1 box -Shortbread Fingers ( in your cookie aisle)
2 cups melted chocolate – -I like dark chocolate pieces for this 62%
1 recipe salted caramel
1 cup sugar
½ cup butter
¼ cup cream
½ vanilla bean scraped
¼ teaspoon sea salt
In a small sauce pan heat cream until warm.
In a separate pan, melt the sugar over med heat. Cook until amber in color and all the crystals are melted.
Slowly add the cream and stir.
Add butter in small amounts stir and take off heat.
Add salt and vanilla. Stir and set aside to cool a bit .
Lay shortbread fingers on waxed paper.
Carefully top each finger with warm Caramel.
Set aside to cool completely.
Melt chocolate pieces over a double boiler for 3 minutes.
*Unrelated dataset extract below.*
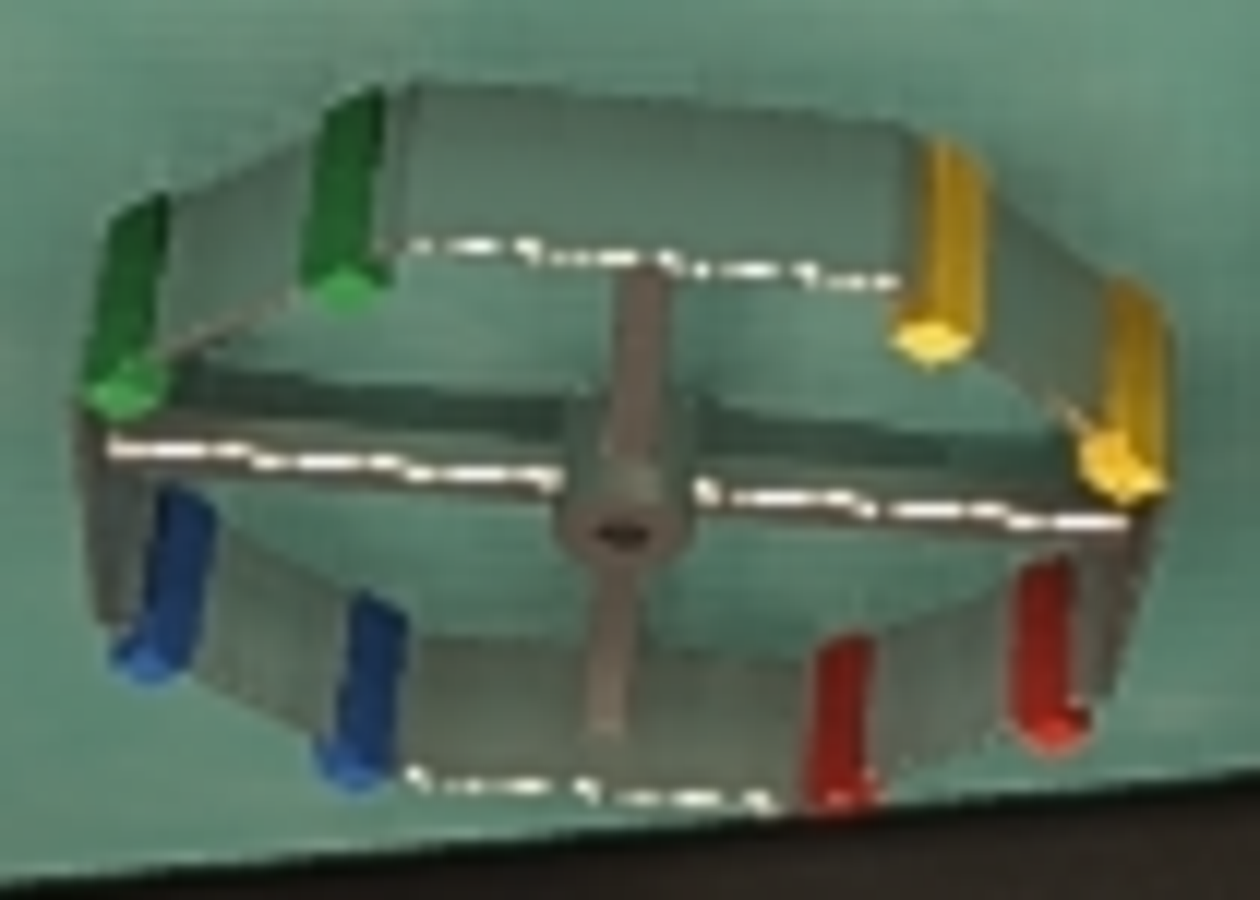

Stir frequently as chocolate will hold its shape and you may not realize it is melted. , turn off heat when chocolate is half melted, and stir.
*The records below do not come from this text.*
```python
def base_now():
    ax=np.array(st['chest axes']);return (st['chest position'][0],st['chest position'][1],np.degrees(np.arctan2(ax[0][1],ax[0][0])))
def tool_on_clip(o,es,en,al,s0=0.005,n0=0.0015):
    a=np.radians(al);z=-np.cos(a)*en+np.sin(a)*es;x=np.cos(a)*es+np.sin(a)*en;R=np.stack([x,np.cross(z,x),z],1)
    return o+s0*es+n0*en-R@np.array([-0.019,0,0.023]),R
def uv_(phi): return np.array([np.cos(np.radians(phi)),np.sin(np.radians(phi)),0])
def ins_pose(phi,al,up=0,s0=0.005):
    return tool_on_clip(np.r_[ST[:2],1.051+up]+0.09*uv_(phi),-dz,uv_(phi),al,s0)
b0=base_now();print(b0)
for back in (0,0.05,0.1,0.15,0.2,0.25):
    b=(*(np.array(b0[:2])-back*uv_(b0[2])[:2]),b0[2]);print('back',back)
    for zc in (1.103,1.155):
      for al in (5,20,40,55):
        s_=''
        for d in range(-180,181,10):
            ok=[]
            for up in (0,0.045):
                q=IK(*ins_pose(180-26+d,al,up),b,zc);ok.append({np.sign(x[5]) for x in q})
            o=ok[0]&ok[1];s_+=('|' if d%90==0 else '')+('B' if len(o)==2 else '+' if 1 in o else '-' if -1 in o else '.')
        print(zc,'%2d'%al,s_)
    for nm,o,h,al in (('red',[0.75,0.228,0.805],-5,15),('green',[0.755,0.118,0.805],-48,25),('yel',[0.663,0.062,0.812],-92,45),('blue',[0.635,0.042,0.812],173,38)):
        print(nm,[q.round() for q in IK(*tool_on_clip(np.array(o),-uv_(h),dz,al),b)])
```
When chocolate is ¾ melted take top of double boiler off and set on cool surface.
Stir frequently until smooth.
(You can melt chocolate in the microwave at 50% heat for 40 seconds . then at 15 second intervals until smooth.) Do not over heat!!
Using 2 forks as tools
Dip caramel topped shortbreads into the melted chocolate. work fast.
Set on waxed paper to dry. (in a cool place)
When cool peel off the waxed paper and relish in the fact that you have just achieved greatness.